Editor’s Note: This article is republished from MedTrend, with authorization granted to VCBeat.
Two or three decades ago, treating cancer with a patient’s own living immune cells was nothing short of science fiction. Today, however, this technology has become a reality.
In 2017, the successive approvals of CAR-T therapies from Novartis and Gilead pulled patients with certain previously incurable blood cancers—whose survival was typically measured in weeks to months—back from the brink of death. The industry was abuzz!
* CAR-T is the abbreviation for chimeric antigen receptor T cells. Through genetic engineering, these T cells are programmed to identify specific proteins on tumors, thereby killing tumor cells.
However, as these two products move beyond cautious, tightly controlled clinical studies and into the more complex and diverse landscape of commercialization, they—and their respective companies—are heading down two distinctly different paths.

▲ Comparison of Novartis and Gilead CAR-T Products
In August 2017, Novartis’ Kymriah became the first therapy approved for pediatric acute lymphoblastic leukemia (ALL), a rare form of blood cancer.

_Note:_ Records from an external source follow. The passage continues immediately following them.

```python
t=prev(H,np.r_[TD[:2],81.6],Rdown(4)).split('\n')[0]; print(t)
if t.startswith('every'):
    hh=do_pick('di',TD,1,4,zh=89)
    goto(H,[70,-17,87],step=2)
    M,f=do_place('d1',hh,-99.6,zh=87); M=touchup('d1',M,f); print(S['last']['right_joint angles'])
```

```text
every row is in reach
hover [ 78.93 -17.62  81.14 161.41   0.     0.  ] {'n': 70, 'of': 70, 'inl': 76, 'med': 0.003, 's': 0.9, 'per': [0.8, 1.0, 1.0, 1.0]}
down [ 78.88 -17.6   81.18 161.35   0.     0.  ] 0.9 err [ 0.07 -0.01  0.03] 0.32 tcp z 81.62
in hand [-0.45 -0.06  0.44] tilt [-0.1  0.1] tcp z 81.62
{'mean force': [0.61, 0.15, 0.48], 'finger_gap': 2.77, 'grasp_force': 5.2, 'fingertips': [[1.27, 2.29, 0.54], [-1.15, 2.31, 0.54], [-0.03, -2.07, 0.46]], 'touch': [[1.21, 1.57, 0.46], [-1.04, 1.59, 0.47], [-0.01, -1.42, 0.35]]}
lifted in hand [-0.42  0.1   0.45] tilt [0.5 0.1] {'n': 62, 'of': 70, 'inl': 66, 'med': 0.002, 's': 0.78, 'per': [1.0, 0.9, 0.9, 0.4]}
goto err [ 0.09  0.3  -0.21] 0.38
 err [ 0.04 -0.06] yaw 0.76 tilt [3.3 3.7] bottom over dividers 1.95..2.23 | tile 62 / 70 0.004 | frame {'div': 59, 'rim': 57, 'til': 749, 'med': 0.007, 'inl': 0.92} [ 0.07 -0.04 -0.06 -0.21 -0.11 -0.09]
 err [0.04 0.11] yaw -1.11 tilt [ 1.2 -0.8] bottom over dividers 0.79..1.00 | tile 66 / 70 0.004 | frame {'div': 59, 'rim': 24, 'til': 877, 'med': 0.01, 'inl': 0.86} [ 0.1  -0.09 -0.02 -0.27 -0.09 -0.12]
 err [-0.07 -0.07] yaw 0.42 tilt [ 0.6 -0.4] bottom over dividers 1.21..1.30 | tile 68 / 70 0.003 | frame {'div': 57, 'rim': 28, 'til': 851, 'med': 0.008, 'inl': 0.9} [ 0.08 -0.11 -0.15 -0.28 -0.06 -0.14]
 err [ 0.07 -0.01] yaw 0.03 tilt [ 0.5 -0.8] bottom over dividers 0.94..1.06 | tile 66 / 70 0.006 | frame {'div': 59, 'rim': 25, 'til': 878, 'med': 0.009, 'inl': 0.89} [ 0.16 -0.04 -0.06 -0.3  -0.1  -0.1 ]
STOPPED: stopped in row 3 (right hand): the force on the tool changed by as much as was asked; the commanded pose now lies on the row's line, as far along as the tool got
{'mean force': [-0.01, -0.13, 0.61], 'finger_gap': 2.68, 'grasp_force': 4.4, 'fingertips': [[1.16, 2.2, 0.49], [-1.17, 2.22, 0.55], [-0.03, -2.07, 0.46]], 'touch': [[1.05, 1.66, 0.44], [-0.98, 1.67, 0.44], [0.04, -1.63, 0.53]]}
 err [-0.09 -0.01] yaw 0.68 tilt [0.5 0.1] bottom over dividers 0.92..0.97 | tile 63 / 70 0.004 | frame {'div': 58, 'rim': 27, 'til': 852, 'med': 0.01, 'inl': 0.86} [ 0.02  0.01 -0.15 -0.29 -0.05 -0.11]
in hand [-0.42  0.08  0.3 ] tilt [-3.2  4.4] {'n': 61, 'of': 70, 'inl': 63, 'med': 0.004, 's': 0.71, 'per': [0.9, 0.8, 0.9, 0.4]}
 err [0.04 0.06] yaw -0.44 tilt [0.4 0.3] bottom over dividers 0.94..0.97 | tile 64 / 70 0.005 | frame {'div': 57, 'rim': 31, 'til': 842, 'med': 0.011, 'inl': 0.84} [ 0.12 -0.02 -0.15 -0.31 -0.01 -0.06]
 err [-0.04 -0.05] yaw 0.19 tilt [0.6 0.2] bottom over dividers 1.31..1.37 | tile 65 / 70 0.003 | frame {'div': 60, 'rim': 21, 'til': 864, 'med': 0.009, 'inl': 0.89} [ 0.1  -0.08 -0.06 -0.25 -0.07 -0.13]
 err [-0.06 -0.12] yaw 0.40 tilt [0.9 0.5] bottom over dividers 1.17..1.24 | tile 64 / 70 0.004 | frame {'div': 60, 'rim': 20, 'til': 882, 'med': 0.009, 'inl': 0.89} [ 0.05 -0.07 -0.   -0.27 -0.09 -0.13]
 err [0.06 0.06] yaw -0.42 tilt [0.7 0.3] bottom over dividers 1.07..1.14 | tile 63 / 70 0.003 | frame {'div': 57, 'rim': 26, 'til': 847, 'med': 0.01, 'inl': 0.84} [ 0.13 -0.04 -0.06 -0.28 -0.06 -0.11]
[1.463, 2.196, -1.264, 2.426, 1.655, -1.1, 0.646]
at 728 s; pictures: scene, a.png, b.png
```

At the time, Novartis management projected that there would be approximately 600 eligible patients per year.
In May 2018, Kymriah was approved for use in adults with a high probability of non-Hodgkin lymphoma (NHL).
In October 2017, Gilead’s Yescarta was approved for the treatment of several types of adult non-Hodgkin lymphoma (NHL).
Of course, these two products can only be used when other treatment options, such as chemotherapy and bone marrow transplantation, have been exhausted or ruled out.
The prices of both cell therapies are quite high:
Novartis’ Kymriah: A one-time fee of $475,000, with a refund available if it proves ineffective after one month;
When used to treat non-Hodgkin lymphoma (NHL), the one-time charge is $373,000, with no refunds.
Gilead’s Yescarta: Priced at $373,000, non-refundable.
That is to say, for the common indication of NHL, the pricing of the two products is consistent.
Theoretically, Novartis’ Kymriah, which received approval first and has two indications, should have decisively outperformed Gilead’s Yescarta in terms of revenue. However, the reality has been startlingly disappointing!
The first three quarters of 2018,
Gilead’s Yescarta: Commercial Performance Exceeds Expectations, Generating $183 Million in Revenue.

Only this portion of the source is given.